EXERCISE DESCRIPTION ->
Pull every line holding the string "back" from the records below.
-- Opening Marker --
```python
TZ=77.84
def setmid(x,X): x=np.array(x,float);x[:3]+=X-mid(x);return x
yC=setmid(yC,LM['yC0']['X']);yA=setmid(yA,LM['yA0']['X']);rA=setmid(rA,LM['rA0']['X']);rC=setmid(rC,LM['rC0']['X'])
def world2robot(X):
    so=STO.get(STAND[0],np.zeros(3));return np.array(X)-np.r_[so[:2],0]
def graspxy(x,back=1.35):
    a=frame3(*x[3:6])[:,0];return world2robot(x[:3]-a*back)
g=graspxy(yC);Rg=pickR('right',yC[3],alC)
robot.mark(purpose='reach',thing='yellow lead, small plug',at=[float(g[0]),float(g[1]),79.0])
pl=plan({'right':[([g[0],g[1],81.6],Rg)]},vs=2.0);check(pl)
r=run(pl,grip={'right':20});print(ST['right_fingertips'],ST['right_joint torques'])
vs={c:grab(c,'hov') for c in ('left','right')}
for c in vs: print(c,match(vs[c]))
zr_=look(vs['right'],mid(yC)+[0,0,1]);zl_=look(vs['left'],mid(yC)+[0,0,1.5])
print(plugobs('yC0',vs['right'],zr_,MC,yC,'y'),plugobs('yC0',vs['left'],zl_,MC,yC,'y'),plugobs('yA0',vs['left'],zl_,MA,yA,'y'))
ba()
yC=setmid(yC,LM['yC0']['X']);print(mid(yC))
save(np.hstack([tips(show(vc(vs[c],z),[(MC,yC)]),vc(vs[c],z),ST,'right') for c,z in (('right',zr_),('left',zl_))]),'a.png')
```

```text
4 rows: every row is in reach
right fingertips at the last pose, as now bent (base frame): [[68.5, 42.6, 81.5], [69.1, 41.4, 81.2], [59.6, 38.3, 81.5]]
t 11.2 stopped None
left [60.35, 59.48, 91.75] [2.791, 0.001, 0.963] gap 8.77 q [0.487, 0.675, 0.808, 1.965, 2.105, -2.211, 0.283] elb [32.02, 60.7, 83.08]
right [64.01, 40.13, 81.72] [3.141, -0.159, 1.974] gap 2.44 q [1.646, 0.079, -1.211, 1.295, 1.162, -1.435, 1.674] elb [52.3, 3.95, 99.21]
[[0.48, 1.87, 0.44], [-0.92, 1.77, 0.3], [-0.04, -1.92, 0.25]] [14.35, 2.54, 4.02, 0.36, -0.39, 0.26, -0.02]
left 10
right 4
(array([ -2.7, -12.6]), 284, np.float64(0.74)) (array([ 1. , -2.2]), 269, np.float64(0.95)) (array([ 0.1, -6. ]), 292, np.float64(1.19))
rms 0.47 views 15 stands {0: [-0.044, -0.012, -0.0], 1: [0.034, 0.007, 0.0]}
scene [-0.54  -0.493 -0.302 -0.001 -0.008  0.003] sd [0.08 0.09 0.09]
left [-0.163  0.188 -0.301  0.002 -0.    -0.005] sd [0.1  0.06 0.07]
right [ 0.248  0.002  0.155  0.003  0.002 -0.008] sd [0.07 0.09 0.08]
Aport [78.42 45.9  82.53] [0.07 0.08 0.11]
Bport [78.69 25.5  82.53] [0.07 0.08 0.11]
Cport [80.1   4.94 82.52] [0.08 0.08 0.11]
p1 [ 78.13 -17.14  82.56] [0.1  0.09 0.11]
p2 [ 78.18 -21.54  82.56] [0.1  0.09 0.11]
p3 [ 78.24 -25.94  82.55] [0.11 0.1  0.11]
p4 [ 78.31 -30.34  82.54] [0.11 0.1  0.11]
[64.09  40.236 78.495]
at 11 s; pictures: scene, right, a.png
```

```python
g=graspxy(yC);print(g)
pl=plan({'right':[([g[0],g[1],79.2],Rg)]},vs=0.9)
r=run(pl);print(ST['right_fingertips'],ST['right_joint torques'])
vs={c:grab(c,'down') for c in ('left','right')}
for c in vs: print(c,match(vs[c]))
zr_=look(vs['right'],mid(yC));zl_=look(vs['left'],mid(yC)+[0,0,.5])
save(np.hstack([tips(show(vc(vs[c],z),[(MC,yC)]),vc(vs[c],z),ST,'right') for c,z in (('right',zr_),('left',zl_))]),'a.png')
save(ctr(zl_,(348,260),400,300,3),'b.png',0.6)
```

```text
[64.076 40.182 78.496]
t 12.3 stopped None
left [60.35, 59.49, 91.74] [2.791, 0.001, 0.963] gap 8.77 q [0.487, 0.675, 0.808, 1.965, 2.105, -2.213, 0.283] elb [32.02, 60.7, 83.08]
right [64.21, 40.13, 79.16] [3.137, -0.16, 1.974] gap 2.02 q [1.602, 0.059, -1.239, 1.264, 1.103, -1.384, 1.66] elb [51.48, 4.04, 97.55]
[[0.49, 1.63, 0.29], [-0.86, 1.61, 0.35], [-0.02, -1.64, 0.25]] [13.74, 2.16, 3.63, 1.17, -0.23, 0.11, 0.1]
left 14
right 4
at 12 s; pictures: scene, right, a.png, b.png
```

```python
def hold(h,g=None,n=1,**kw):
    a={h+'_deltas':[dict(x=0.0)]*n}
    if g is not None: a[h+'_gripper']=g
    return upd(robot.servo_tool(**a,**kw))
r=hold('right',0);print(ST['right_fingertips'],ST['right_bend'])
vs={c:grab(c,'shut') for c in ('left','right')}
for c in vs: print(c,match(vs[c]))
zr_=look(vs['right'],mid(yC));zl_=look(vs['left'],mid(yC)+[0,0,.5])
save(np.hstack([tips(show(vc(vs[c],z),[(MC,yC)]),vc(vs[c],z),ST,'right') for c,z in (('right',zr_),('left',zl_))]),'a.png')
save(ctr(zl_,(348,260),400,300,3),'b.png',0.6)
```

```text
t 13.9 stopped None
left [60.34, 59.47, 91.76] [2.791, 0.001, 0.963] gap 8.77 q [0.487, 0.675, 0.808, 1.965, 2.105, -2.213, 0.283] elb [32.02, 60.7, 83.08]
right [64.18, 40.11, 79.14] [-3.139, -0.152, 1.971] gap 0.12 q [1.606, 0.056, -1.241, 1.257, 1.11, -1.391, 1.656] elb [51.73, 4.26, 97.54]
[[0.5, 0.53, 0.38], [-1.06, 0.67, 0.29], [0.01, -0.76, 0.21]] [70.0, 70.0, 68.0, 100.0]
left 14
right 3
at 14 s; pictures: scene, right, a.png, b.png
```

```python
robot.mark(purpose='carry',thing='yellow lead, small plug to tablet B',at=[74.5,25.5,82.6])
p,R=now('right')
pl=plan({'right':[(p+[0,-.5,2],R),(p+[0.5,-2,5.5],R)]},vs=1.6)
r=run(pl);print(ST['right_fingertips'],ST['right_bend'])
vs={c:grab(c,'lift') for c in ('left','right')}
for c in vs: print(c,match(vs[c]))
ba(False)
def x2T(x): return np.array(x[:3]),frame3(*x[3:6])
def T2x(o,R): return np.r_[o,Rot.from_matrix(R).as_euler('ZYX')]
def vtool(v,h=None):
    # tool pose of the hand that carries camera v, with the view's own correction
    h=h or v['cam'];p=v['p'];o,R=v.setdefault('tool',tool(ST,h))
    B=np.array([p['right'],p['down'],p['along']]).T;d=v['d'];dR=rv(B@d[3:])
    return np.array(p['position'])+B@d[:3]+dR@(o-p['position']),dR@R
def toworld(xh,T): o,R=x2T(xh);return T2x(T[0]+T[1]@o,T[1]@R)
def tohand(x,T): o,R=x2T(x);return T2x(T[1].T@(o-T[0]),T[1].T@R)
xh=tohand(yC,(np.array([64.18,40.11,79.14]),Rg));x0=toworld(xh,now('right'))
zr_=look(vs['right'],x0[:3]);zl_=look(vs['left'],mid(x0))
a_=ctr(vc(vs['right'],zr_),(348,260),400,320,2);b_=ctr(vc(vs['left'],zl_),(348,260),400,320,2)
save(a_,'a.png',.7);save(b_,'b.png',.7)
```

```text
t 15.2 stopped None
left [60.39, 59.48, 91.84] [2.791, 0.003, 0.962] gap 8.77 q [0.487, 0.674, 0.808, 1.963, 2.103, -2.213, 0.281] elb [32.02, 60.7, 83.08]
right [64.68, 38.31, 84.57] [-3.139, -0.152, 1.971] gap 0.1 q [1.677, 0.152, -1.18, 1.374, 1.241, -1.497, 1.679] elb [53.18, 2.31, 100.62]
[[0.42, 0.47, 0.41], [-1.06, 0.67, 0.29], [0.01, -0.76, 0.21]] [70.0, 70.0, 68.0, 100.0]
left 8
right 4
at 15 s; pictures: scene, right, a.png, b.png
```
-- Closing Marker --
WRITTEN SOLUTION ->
def graspxy(x,back=1.35):
    a=frame3(*x[3:6])[:,0];return world2robot(x[:3]-a*back)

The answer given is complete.